Übersicht über die gängigen Anwendungen

Künstliche Intelligenz (KI) kann die Arbeitsprozesse im Architekturbüro vereinfachen und beschleunigen. Aber die Umfrage der Bundesarchitektenkammer im Jahr 2025 zeigte auch: Bisher nutzt ein Großteil der Büros gar keine KI-Tools. Die Büros, die KI nutzen, tun dies überwiegend nur sporadisch und nur bei Text- und Kommunikationsarbeiten sowie bei der Recherche nach rechtlichen Fragen. Es sind vor allem große Büros, die ohnehin sehr digital agieren und die das Potenzial von KI nutzen. Dabei bietet KI auch kleinen Büros Entlastung, sofern man die Tools richtig anwendet. 

KI-Bildgeneratoren helfen, Konzepte, Stimmungen, Moodboards, erste Skizzen und frühe Entwurfsideen schnell zu visualisieren und zu überprüfen.
Ein sogenannter AI Assistant ermöglicht eine leichte Bedienbarkeit und textbasiertes Entwerfen über den integrierten Chatbot
Die neuste Version von GRAVA connect beinhaltet einen interaktiven Chatbot, der Nutzenden Rede und Antwort steht.

Standards für Text, Kommunikation, Recherche

ChatGPT ist sicher das bekannteste Tool, das sich für die Recherche und Texterstellung eignet. Es gibt zahlreiche weitere sogenannte Large Language Modelle wie Gemini, Claude und Copilot, die bei der Kommunikation und Dokumentation, bei Projekttexten und Leistungsbeschreibungen helfen können. Large Language Models (LLMs) bezeichnet KI-Sprachmodelle, die auf Basis von großen Textdatenmengen lernen. 

Diese KIs lassen sich auf die individuellen Bedürfnisse und Arbeitsstandards eines Büros anpassen. Besonders einfach gelingt das mit standardisierten Prompts, also textlichen Vorgaben für die KI, die im Büro einheitlich gespeichert und bei jeder Anfrage wieder neu eingesetzt werden. 

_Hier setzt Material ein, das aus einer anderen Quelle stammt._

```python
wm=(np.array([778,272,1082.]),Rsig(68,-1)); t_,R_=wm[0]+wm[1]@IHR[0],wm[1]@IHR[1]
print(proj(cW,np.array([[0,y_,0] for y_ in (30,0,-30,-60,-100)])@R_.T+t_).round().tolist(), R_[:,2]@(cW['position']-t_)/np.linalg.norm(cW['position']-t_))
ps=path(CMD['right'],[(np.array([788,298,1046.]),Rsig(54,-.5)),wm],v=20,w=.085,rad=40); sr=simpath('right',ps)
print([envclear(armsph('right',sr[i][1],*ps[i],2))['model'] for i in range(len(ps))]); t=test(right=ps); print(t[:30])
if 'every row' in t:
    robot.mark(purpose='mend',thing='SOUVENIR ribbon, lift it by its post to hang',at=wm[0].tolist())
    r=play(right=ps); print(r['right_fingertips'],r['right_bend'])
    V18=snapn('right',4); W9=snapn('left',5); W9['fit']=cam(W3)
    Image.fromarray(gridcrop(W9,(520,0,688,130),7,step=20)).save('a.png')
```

Aufwendiger, aber zuverlässiger ist das Trainieren der KI mit eigenen Daten (das sogenannte Fein-Tuning), mit firmeneigenen Dokumenten (Retrieval Augmented Generation, kurz RAG) oder mit einer Speicherfunktion bei Abfragen. Trainierte KIs greifen auf ausgewähltes Fachwissen und individuell festgelegte Bürostandards zurück, was den Wert und die Qualität ihrer Arbeit fürs Büro hebt. Allerdings muss der Datenstand der KI regelmäßig aktualisiert und besonders geschützt werden. Damit die in der KI hinterlegten Firmendaten nicht zur Angriffsfläche für Dritte werden, bedarf es einer sehr sorgfältigen Filterung und des Schutzes sensibler Daten. 

Visualisierung von Entwurfsideen

KI-Bildgeneratoren helfen, Konzepte, Stimmungen, Moodboards, erste Skizzen und frühe Entwurfsideen schnell zu visualisieren und zu überprüfen. Mitunter ersetzen sie auch aufwendige Renderings. Bildgeneratoren liefern keine genauen CAD/BIM-Visualisierungen. Für diese Anwendung bieten einige CAD-Programme eigene KI-Module (siehe unten). 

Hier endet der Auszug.